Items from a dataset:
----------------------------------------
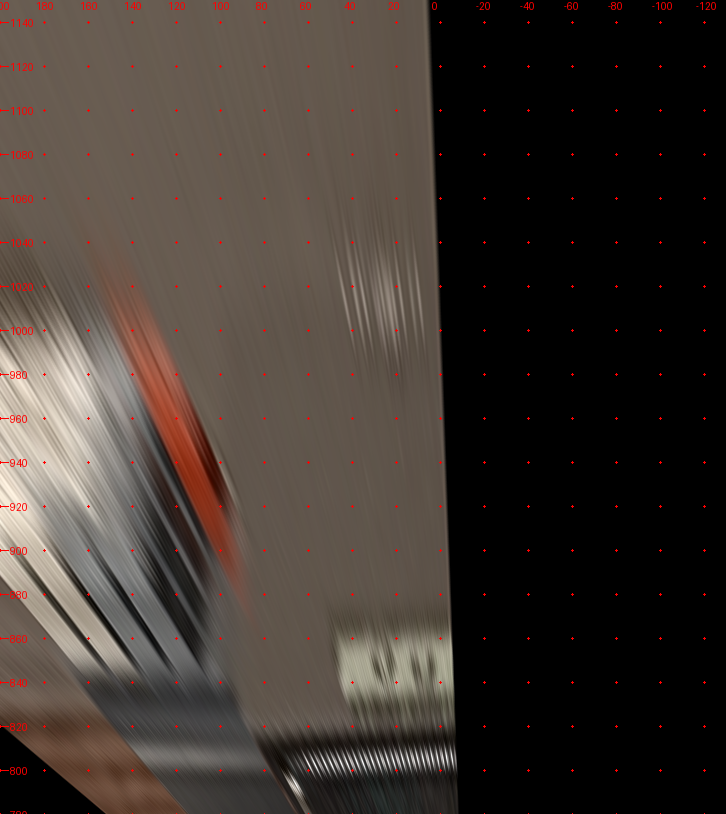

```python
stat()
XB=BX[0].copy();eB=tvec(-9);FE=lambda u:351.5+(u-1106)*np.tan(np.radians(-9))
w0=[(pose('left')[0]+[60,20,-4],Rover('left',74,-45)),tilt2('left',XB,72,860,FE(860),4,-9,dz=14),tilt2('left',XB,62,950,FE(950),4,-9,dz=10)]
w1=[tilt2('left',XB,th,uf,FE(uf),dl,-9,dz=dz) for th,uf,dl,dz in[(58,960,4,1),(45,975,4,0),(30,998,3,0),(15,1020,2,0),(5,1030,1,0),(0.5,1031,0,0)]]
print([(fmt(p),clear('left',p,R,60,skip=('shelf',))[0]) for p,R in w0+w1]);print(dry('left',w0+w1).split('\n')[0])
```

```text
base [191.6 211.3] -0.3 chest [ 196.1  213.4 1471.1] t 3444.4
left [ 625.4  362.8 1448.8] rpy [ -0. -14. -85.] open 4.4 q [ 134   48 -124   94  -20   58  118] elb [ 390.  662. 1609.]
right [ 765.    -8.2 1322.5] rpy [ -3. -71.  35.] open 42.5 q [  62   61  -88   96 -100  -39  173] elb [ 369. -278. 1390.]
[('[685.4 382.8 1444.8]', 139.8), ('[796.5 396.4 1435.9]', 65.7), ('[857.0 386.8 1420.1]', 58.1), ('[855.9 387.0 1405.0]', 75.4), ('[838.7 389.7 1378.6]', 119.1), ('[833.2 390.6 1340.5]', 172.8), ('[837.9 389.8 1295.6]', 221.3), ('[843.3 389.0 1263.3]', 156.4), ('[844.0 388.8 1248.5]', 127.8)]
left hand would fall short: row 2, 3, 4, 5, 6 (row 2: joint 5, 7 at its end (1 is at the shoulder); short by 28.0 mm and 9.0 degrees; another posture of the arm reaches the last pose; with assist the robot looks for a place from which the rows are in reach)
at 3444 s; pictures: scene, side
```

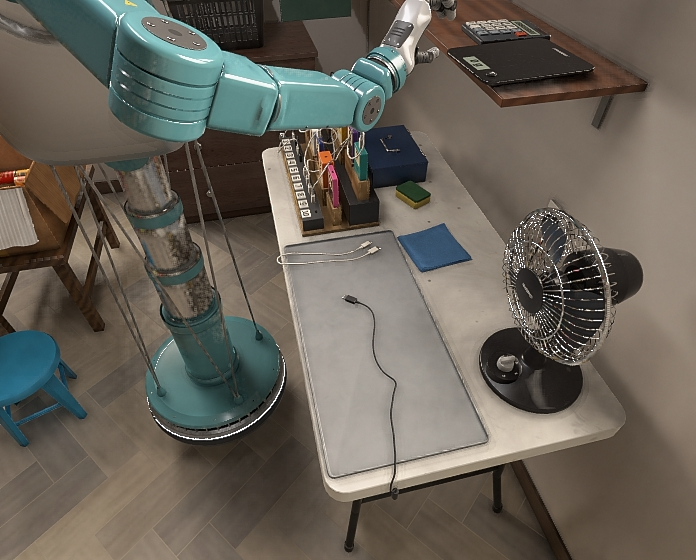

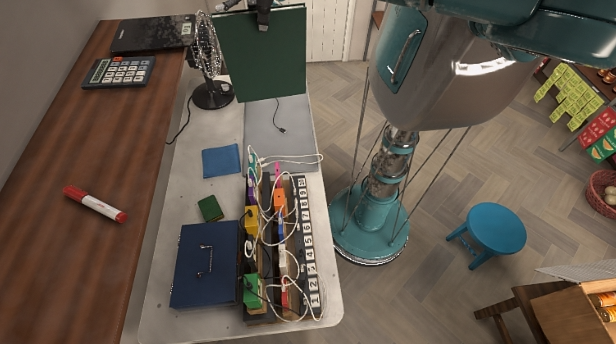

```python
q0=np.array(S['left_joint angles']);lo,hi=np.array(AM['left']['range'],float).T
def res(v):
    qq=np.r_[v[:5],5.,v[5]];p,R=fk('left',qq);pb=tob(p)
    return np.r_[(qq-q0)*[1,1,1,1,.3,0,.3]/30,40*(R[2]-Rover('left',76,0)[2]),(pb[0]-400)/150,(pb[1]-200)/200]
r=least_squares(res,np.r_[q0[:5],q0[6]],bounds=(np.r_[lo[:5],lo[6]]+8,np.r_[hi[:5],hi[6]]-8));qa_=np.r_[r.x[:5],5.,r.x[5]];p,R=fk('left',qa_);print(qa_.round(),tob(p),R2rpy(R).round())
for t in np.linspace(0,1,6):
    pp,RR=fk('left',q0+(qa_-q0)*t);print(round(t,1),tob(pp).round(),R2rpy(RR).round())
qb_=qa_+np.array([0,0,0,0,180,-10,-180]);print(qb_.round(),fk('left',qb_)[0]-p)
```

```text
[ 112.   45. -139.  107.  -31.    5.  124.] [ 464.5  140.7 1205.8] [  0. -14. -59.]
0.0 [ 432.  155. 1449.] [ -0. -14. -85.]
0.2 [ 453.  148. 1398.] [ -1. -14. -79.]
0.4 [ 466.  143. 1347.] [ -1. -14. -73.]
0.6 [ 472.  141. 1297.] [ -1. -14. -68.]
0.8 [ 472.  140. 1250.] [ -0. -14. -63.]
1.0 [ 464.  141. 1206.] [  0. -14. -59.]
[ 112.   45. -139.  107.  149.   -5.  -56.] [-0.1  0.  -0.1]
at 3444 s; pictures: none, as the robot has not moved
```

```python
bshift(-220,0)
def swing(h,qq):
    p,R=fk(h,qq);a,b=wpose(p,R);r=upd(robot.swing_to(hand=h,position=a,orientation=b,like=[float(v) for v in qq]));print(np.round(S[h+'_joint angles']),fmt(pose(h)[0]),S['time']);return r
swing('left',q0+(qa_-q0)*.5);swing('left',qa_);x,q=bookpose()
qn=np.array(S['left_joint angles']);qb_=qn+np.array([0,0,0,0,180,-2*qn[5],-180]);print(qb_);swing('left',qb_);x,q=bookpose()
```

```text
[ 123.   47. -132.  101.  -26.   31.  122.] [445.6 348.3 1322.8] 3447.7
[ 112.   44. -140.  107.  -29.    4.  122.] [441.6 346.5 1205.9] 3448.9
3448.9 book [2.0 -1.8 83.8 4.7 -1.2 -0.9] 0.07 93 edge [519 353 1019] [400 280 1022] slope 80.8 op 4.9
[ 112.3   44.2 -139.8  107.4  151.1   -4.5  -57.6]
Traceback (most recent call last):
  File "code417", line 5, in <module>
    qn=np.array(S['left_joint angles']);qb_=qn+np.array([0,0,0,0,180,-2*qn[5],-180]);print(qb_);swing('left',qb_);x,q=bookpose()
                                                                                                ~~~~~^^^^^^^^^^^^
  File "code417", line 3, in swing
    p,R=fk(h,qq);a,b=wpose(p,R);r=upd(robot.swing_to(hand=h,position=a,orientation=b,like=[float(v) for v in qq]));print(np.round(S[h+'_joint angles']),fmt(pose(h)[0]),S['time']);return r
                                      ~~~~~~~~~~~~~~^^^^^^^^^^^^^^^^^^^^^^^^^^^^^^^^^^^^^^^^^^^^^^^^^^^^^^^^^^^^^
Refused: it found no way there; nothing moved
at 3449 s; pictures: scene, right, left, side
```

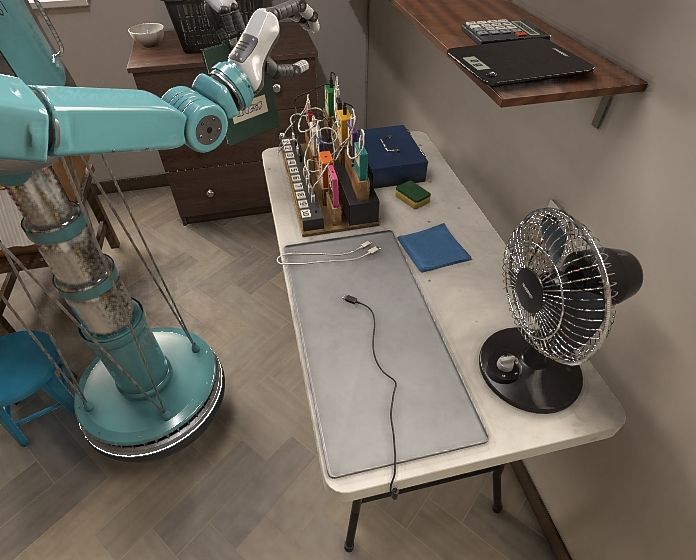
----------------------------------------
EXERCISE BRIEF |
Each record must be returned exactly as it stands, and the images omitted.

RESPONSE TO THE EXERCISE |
```python
stat()
XB=BX[0].copy();eB=tvec(-9);FE=lambda u:351.5+(u-1106)*np.tan(np.radians(-9))
w0=[(pose('left')[0]+[60,20,-4],Rover('left',74,-45)),tilt2('left',XB,72,860,FE(860),4,-9,dz=14),tilt2('left',XB,62,950,FE(950),4,-9,dz=10)]
w1=[tilt2('left',XB,th,uf,FE(uf),dl,-9,dz=dz) for th,uf,dl,dz in[(58,960,4,1),(45,975,4,0),(30,998,3,0),(15,1020,2,0),(5,1030,1,0),(0.5,1031,0,0)]]
print([(fmt(p),clear('left',p,R,60,skip=('shelf',))[0]) for p,R in w0+w1]);print(dry('left',w0+w1).split('\n')[0])
```

```text
base [191.6 211.3] -0.3 chest [ 196.1  213.4 1471.1] t 3444.4
left [ 625.4  362.8 1448.8] rpy [ -0. -14. -85.] open 4.4 q [ 134   48 -124   94  -20   58  118] elb [ 390.  662. 1609.]
right [ 765.    -8.2 1322.5] rpy [ -3. -71.  35.] open 42.5 q [  62   61  -88   96 -100  -39  173] elb [ 369. -278. 1390.]
[('[685.4 382.8 1444.8]', 139.8), ('[796.5 396.4 1435.9]', 65.7), ('[857.0 386.8 1420.1]', 58.1), ('[855.9 387.0 1405.0]', 75.4), ('[838.7 389.7 1378.6]', 119.1), ('[833.2 390.6 1340.5]', 172.8), ('[837.9 389.8 1295.6]', 221.3), ('[843.3 389.0 1263.3]', 156.4), ('[844.0 388.8 1248.5]', 127.8)]
left hand would fall short: row 2, 3, 4, 5, 6 (row 2: joint 5, 7 at its end (1 is at the shoulder); short by 28.0 mm and 9.0 degrees; another posture of the arm reaches the last pose; with assist the robot looks for a place from which the rows are in reach)
at 3444 s; pictures: scene, side
```



```python
q0=np.array(S['left_joint angles']);lo,hi=np.array(AM['left']['range'],float).T
def res(v):
    qq=np.r_[v[:5],5.,v[5]];p,R=fk('left',qq);pb=tob(p)
    return np.r_[(qq-q0)*[1,1,1,1,.3,0,.3]/30,40*(R[2]-Rover('left',76,0)[2]),(pb[0]-400)/150,(pb[1]-200)/200]
r=least_squares(res,np.r_[q0[:5],q0[6]],bounds=(np.r_[lo[:5],lo[6]]+8,np.r_[hi[:5],hi[6]]-8));qa_=np.r_[r.x[:5],5.,r.x[5]];p,R=fk('left',qa_);print(qa_.round(),tob(p),R2rpy(R).round())
for t in np.linspace(0,1,6):
    pp,RR=fk('left',q0+(qa_-q0)*t);print(round(t,1),tob(pp).round(),R2rpy(RR).round())
qb_=qa_+np.array([0,0,0,0,180,-10,-180]);print(qb_.round(),fk('left',qb_)[0]-p)
```

```text
[ 112.   45. -139.  107.  -31.    5.  124.] [ 464.5  140.7 1205.8] [  0. -14. -59.]
0.0 [ 432.  155. 1449.] [ -0. -14. -85.]
0.2 [ 453.  148. 1398.] [ -1. -14. -79.]
0.4 [ 466.  143. 1347.] [ -1. -14. -73.]
0.6 [ 472.  141. 1297.] [ -1. -14. -68.]
0.8 [ 472.  140. 1250.] [ -0. -14. -63.]
1.0 [ 464.  141. 1206.] [  0. -14. -59.]
[ 112.   45. -139.  107.  149.   -5.  -56.] [-0.1  0.  -0.1]
at 3444 s; pictures: none, as the robot has not moved
```

```python
bshift(-220,0)
def swing(h,qq):
    p,R=fk(h,qq);a,b=wpose(p,R);r=upd(robot.swing_to(hand=h,position=a,orientation=b,like=[float(v) for v in qq]));print(np.round(S[h+'_joint angles']),fmt(pose(h)[0]),S['time']);return r
swing('left',q0+(qa_-q0)*.5);swing('left',qa_);x,q=bookpose()
qn=np.array(S['left_joint angles']);qb_=qn+np.array([0,0,0,0,180,-2*qn[5],-180]);print(qb_);swing('left',qb_);x,q=bookpose()
```

```text
[ 123.   47. -132.  101.  -26.   31.  122.] [445.6 348.3 1322.8] 3447.7
[ 112.   44. -140.  107.  -29.    4.  122.] [441.6 346.5 1205.9] 3448.9
3448.9 book [2.0 -1.8 83.8 4.7 -1.2 -0.9] 0.07 93 edge [519 353 1019] [400 280 1022] slope 80.8 op 4.9
[ 112.3   44.2 -139.8  107.4  151.1   -4.5  -57.6]
Traceback (most recent call last):
  File "code417", line 5, in <module>
    qn=np.array(S['left_joint angles']);qb_=qn+np.array([0,0,0,0,180,-2*qn[5],-180]);print(qb_);swing('left',qb_);x,q=bookpose()
                                                                                                ~~~~~^^^^^^^^^^^^
  File "code417", line 3, in swing
    p,R=fk(h,qq);a,b=wpose(p,R);r=upd(robot.swing_to(hand=h,position=a,orientation=b,like=[float(v) for v in qq]));print(np.round(S[h+'_joint angles']),fmt(pose(h)[0]),S['time']);return r
                                      ~~~~~~~~~~~~~~^^^^^^^^^^^^^^^^^^^^^^^^^^^^^^^^^^^^^^^^^^^^^^^^^^^^^^^^^^^^^
Refused: it found no way there; nothing moved
at 3449 s; pictures: scene, right, left, side
```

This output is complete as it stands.